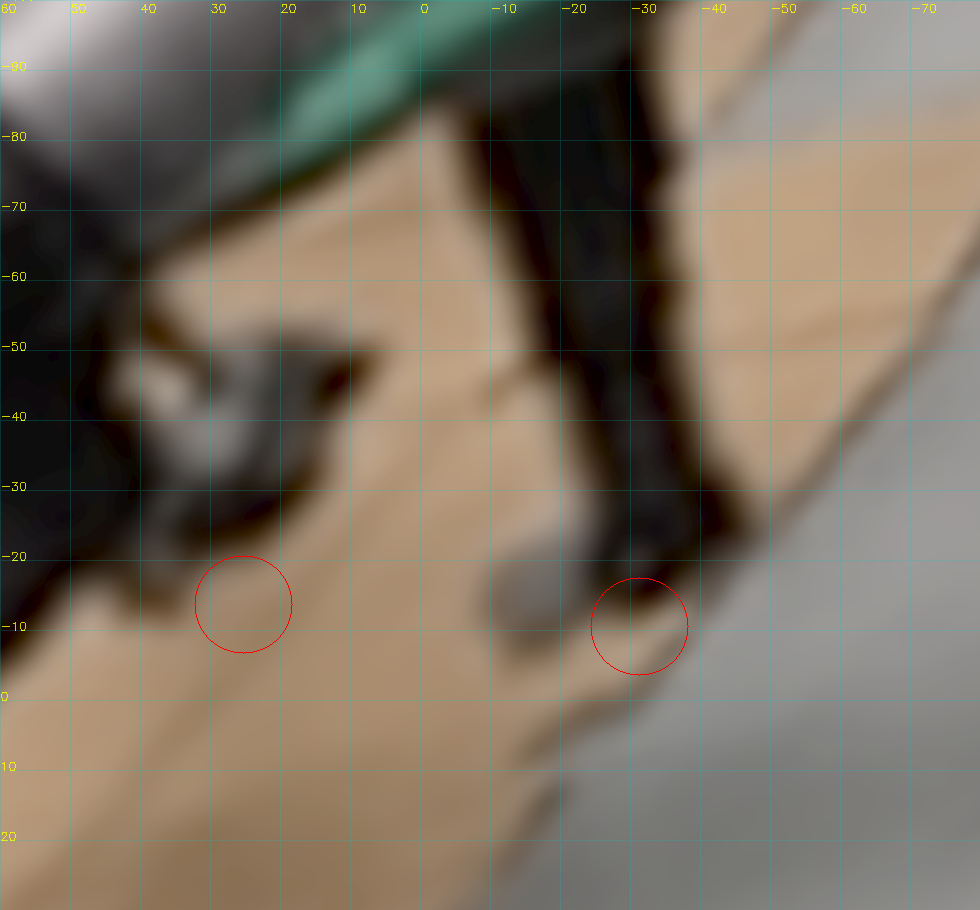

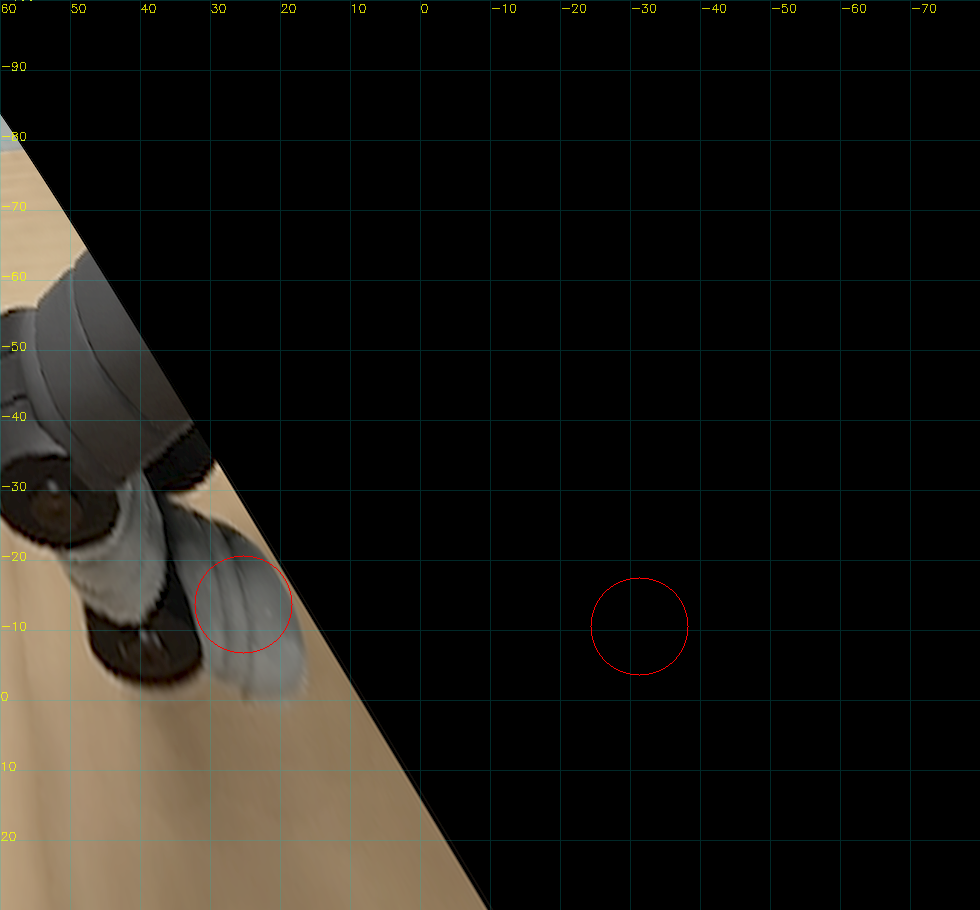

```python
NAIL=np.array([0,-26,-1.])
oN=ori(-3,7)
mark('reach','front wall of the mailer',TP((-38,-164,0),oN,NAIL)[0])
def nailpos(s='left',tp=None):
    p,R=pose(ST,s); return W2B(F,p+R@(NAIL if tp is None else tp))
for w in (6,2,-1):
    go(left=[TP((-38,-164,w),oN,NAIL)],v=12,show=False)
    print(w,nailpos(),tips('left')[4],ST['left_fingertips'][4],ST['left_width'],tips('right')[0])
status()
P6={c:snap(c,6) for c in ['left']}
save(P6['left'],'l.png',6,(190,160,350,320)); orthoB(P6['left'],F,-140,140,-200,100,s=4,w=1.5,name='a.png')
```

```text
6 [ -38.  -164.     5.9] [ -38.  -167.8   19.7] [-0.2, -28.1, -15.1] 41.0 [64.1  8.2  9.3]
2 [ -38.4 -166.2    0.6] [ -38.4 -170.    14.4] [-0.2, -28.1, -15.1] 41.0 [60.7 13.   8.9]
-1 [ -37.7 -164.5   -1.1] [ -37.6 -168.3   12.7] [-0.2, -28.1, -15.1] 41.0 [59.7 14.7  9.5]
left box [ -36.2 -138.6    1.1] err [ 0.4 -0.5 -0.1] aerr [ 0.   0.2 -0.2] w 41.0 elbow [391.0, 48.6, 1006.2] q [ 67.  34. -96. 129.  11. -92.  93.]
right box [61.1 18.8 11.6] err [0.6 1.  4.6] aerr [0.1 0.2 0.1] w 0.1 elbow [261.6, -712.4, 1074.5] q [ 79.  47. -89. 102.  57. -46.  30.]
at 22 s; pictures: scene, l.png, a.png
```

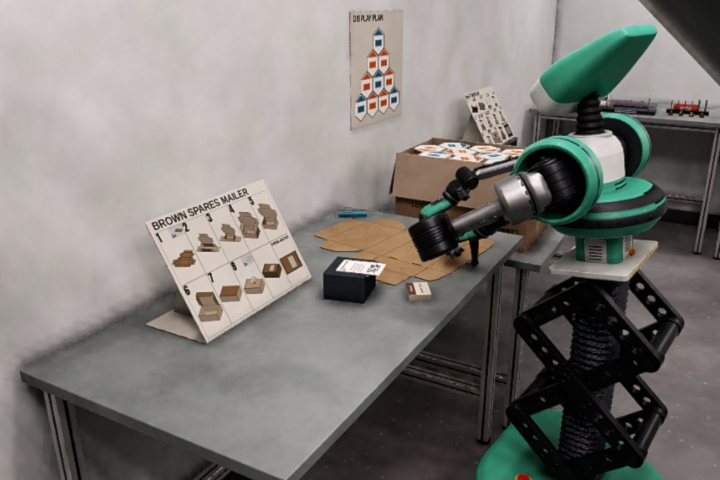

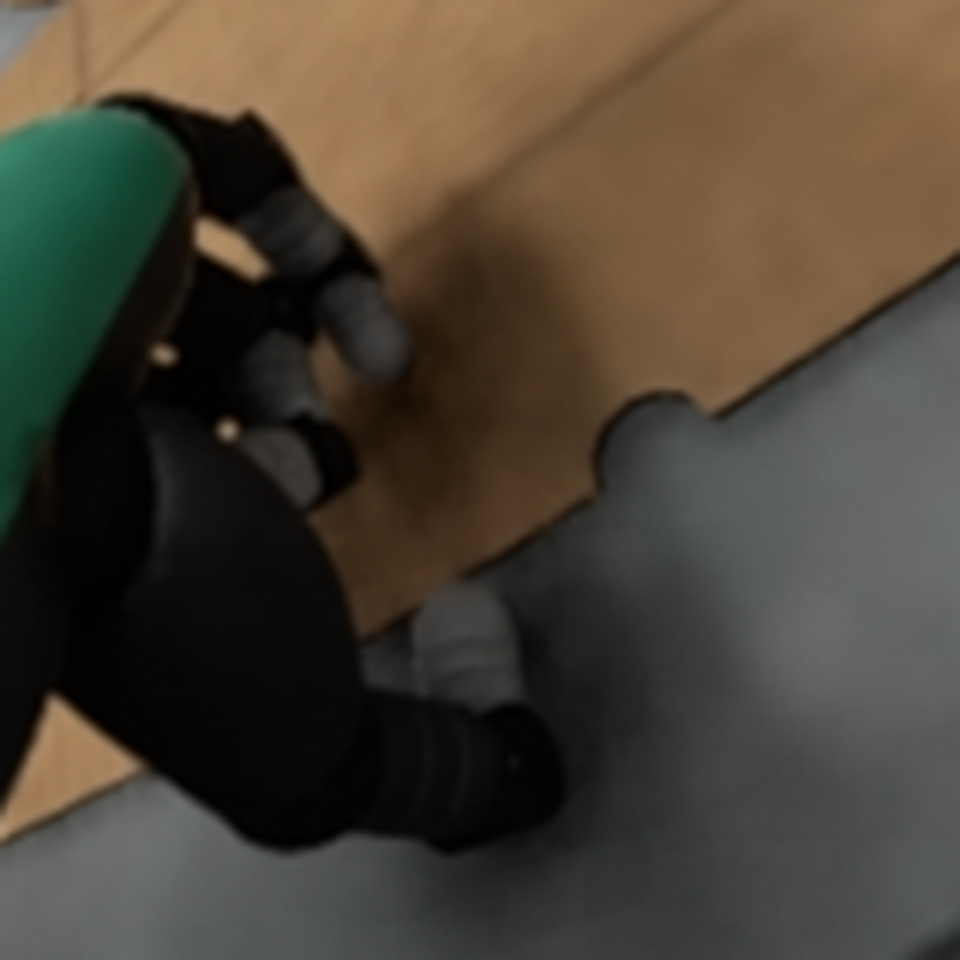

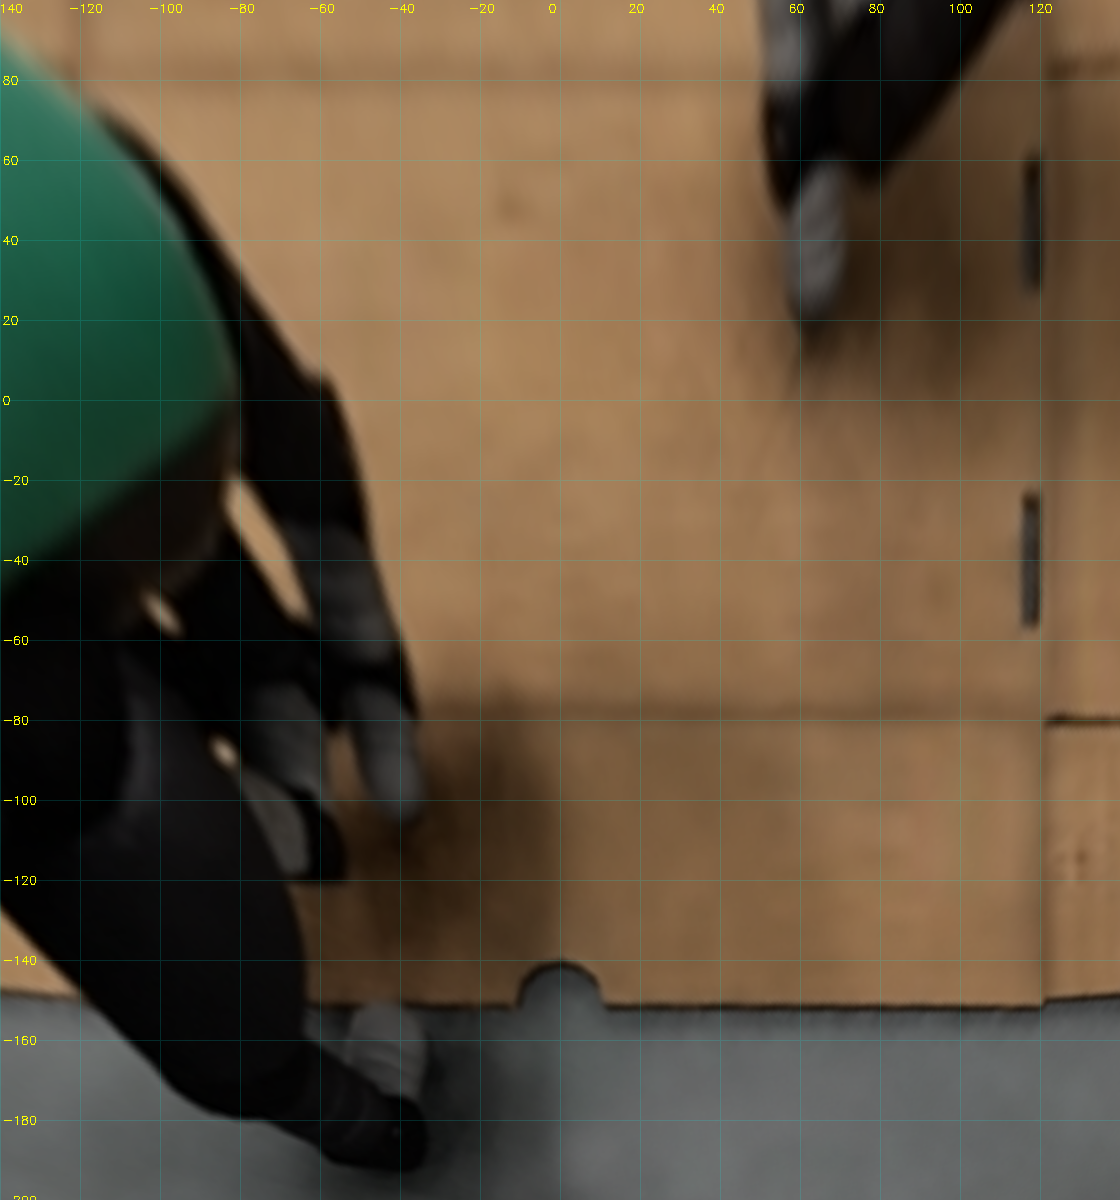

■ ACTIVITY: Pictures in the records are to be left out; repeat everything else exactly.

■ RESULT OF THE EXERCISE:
```python
NAIL=np.array([0,-26,-1.])
oN=ori(-3,7)
mark('reach','front wall of the mailer',TP((-38,-164,0),oN,NAIL)[0])
def nailpos(s='left',tp=None):
    p,R=pose(ST,s); return W2B(F,p+R@(NAIL if tp is None else tp))
for w in (6,2,-1):
    go(left=[TP((-38,-164,w),oN,NAIL)],v=12,show=False)
    print(w,nailpos(),tips('left')[4],ST['left_fingertips'][4],ST['left_width'],tips('right')[0])
status()
P6={c:snap(c,6) for c in ['left']}
save(P6['left'],'l.png',6,(190,160,350,320)); orthoB(P6['left'],F,-140,140,-200,100,s=4,w=1.5,name='a.png')
```

```text
6 [ -38.  -164.     5.9] [ -38.  -167.8   19.7] [-0.2, -28.1, -15.1] 41.0 [64.1  8.2  9.3]
2 [ -38.4 -166.2    0.6] [ -38.4 -170.    14.4] [-0.2, -28.1, -15.1] 41.0 [60.7 13.   8.9]
-1 [ -37.7 -164.5   -1.1] [ -37.6 -168.3   12.7] [-0.2, -28.1, -15.1] 41.0 [59.7 14.7  9.5]
left box [ -36.2 -138.6    1.1] err [ 0.4 -0.5 -0.1] aerr [ 0.   0.2 -0.2] w 41.0 elbow [391.0, 48.6, 1006.2] q [ 67.  34. -96. 129.  11. -92.  93.]
right box [61.1 18.8 11.6] err [0.6 1.  4.6] aerr [0.1 0.2 0.1] w 0.1 elbow [261.6, -712.4, 1074.5] q [ 79.  47. -89. 102.  57. -46.  30.]
at 22 s; pictures: scene, l.png, a.png
```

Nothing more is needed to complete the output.